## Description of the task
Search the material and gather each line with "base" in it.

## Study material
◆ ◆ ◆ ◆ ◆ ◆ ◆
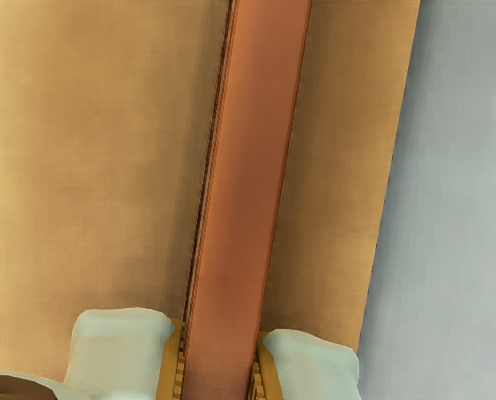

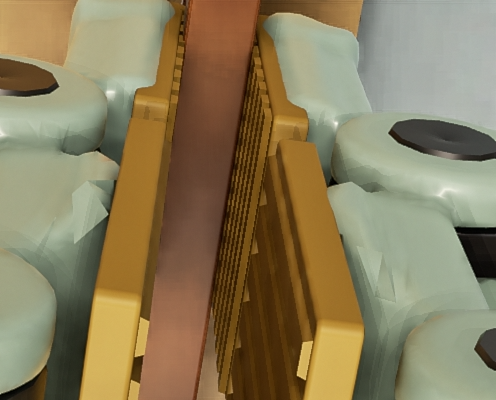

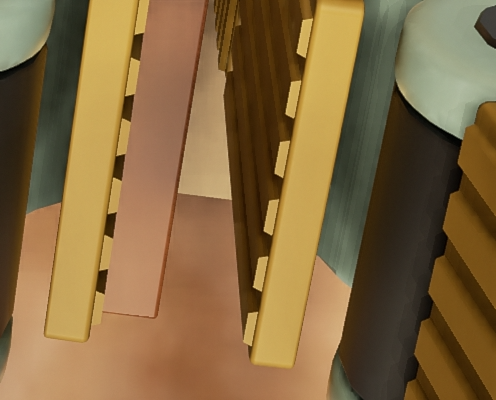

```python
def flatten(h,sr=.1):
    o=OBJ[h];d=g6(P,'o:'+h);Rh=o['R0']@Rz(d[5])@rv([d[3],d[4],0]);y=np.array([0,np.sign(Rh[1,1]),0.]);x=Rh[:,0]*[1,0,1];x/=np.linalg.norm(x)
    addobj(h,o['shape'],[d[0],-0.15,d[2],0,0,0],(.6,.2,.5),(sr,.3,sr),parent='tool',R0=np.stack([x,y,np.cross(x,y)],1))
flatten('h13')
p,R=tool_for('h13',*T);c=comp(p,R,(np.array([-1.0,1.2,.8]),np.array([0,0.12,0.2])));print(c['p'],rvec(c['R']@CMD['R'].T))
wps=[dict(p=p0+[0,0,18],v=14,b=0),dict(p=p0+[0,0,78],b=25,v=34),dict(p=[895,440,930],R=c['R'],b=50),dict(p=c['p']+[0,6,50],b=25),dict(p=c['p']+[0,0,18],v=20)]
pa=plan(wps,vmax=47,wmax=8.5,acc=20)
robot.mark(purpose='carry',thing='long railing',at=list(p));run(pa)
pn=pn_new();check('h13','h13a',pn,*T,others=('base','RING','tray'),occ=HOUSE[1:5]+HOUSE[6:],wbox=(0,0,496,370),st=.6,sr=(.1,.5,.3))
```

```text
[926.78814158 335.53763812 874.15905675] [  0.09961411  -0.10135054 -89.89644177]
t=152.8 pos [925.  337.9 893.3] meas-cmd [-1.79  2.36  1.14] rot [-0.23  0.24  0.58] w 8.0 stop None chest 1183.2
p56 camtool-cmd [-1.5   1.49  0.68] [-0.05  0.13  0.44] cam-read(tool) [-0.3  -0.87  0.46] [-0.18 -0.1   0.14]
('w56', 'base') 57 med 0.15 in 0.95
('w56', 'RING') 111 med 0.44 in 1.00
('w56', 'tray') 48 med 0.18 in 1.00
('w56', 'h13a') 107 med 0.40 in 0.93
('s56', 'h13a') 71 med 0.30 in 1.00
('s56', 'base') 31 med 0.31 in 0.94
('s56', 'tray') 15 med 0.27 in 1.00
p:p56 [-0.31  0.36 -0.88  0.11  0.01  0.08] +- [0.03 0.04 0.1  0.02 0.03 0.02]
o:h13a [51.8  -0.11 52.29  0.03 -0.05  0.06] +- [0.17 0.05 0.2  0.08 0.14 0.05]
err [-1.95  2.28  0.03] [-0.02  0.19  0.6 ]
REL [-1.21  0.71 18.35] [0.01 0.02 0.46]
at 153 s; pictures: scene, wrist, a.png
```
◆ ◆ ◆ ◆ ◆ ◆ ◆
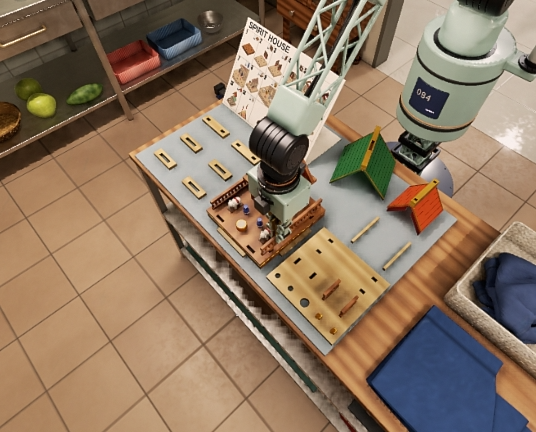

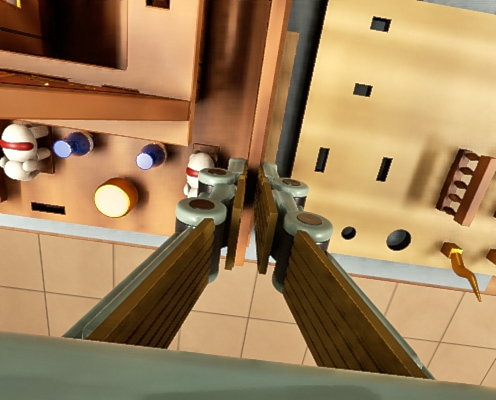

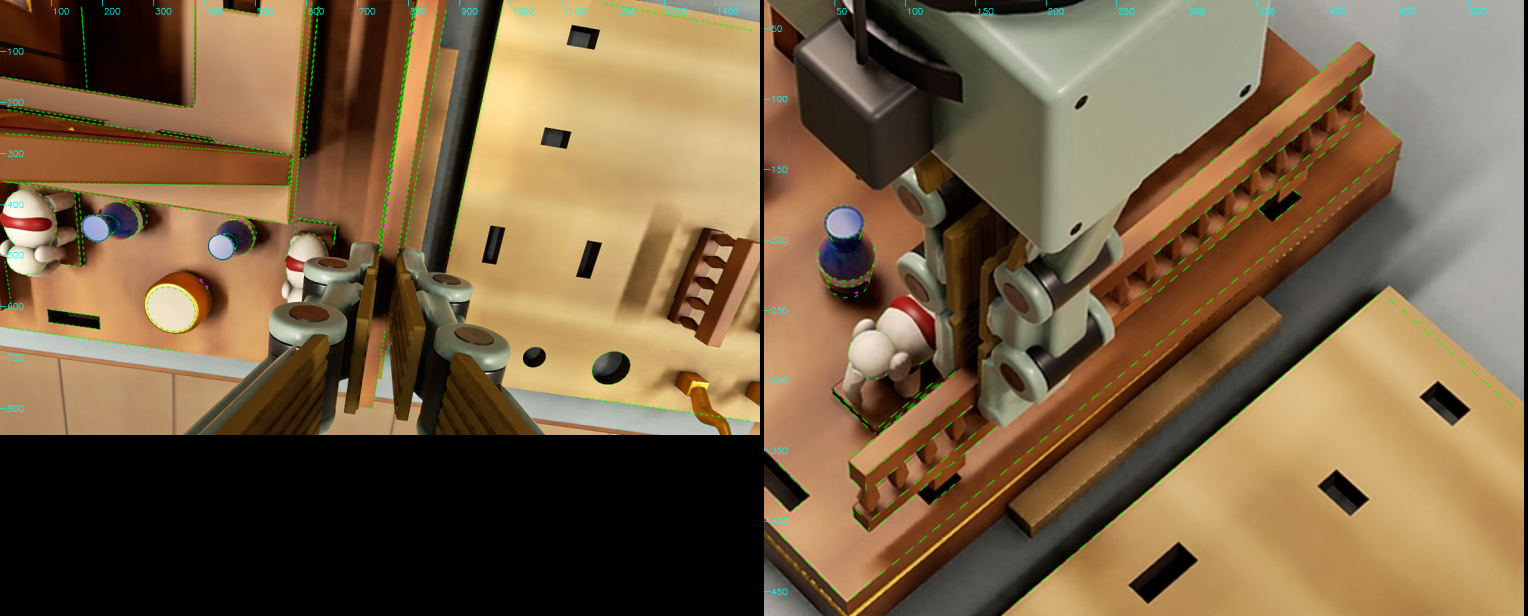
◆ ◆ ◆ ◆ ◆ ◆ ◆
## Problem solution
pn=pn_new();check('h13','h13a',pn,*T,others=('base','RING','tray'),occ=HOUSE[1:5]+HOUSE[6:],wbox=(0,0,496,370),st=.6,sr=(.1,.5,.3))
('w56', 'base') 57 med 0.15 in 0.95
('s56', 'base') 31 med 0.31 in 0.94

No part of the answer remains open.